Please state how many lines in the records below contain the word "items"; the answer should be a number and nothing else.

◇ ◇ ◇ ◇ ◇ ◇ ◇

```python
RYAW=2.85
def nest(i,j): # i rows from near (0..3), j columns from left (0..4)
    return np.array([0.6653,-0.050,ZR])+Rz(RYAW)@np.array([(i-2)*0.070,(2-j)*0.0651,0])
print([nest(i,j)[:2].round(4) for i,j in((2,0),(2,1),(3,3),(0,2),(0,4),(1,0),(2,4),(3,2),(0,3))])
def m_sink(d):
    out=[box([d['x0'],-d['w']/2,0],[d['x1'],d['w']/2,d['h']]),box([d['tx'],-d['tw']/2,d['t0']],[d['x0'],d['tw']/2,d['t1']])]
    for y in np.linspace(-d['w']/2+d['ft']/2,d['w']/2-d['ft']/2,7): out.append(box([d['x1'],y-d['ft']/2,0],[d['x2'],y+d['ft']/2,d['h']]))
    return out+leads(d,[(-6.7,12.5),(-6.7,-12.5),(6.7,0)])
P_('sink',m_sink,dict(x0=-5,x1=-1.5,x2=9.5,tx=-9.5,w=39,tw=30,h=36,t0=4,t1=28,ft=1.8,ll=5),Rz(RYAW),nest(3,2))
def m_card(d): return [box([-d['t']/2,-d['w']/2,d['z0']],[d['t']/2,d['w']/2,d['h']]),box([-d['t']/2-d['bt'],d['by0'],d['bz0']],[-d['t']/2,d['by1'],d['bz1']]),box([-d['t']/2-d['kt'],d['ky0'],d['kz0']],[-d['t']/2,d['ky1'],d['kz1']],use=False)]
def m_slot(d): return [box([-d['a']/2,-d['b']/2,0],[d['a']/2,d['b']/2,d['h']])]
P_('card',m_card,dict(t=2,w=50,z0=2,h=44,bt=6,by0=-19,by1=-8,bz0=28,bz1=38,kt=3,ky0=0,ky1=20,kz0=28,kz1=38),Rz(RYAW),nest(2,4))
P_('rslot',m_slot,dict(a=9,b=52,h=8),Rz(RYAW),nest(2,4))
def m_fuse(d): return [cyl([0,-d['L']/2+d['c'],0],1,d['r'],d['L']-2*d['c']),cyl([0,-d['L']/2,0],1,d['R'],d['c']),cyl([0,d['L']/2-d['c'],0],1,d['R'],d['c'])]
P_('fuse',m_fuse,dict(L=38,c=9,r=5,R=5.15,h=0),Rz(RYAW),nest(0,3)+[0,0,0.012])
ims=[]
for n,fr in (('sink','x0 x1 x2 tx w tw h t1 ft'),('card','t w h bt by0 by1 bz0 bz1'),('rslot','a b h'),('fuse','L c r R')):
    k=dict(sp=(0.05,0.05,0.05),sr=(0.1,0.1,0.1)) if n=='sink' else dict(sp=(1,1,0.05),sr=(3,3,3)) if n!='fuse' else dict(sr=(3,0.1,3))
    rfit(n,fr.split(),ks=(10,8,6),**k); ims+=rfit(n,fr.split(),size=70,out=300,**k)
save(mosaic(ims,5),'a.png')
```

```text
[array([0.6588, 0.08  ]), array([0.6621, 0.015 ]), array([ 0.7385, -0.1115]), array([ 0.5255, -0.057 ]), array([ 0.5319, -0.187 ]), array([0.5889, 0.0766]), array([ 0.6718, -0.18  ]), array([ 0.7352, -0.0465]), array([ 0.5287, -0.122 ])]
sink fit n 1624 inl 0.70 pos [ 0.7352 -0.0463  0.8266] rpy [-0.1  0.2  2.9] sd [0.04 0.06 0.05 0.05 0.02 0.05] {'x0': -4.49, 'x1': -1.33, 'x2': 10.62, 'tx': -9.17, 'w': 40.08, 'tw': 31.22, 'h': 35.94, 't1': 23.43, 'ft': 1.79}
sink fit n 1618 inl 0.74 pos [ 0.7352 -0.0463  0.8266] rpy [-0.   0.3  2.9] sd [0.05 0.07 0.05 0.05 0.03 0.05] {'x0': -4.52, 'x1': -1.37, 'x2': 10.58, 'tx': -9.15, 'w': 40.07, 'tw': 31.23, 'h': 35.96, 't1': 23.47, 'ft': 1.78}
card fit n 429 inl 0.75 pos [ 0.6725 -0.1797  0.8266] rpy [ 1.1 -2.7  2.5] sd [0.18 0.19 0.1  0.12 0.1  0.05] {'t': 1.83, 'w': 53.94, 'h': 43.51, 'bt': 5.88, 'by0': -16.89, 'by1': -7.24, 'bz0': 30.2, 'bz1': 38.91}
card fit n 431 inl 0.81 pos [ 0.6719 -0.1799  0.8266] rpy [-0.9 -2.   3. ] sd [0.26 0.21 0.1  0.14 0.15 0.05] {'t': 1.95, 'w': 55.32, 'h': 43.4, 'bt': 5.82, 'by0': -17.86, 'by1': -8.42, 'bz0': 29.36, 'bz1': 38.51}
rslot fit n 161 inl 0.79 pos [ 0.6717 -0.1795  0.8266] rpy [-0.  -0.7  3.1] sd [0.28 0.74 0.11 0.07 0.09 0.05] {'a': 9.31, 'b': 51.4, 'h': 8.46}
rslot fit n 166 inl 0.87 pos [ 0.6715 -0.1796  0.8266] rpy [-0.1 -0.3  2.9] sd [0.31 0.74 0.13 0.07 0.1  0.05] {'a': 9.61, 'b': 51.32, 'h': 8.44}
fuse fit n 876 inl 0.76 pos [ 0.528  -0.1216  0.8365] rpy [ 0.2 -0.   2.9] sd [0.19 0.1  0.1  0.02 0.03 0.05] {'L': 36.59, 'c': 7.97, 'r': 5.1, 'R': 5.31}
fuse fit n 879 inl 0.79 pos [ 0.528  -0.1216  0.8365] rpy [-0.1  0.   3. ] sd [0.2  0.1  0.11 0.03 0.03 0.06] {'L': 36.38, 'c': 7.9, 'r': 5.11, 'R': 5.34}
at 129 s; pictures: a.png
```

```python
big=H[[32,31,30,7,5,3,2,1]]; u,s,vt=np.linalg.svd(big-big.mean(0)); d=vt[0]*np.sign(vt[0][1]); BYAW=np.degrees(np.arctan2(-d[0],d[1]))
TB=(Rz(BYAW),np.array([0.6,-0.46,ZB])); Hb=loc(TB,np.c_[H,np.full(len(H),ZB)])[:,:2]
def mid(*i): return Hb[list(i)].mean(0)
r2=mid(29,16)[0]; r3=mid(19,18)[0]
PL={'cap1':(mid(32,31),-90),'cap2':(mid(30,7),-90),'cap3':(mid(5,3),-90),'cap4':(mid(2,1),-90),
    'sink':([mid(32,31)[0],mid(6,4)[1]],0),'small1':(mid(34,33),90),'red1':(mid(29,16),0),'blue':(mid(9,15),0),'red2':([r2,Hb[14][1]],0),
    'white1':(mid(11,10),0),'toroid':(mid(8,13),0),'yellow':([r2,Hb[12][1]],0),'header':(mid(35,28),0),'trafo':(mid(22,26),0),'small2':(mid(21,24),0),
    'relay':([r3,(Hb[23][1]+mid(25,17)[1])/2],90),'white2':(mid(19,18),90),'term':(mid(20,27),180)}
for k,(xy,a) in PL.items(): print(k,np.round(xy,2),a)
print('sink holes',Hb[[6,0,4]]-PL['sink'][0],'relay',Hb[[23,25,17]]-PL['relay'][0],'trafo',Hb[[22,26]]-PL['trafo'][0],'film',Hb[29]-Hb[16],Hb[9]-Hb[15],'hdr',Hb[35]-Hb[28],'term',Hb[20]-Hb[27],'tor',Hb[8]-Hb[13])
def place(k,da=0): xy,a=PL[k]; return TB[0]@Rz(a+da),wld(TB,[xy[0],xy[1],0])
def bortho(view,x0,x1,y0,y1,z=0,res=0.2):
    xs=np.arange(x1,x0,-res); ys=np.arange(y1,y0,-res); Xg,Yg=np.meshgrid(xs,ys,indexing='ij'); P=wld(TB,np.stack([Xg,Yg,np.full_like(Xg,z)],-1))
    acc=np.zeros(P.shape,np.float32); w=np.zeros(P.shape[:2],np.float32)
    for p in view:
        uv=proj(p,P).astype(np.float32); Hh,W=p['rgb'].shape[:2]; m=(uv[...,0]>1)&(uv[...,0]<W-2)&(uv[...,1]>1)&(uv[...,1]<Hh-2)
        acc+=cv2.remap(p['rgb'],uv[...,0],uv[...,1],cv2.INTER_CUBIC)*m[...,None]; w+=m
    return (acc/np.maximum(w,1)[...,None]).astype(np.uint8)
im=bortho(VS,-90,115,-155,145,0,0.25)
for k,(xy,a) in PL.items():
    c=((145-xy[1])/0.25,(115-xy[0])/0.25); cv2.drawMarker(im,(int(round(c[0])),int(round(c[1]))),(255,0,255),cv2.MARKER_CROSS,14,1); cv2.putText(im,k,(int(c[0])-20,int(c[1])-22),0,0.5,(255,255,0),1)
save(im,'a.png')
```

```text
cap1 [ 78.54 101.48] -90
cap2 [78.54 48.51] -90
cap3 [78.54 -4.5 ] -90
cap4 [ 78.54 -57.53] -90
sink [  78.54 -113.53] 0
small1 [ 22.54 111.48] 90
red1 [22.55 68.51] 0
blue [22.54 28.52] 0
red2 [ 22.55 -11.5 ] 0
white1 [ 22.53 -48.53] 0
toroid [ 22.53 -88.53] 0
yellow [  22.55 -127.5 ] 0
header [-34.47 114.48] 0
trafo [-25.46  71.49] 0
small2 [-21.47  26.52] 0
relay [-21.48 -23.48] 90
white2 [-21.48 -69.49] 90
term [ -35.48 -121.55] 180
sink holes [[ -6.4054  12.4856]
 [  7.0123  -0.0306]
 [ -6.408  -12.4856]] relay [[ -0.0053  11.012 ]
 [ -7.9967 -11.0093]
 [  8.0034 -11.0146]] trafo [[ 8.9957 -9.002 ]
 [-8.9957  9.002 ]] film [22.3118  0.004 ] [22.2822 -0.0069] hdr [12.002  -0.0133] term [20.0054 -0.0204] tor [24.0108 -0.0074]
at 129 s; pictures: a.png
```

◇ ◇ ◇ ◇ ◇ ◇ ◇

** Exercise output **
2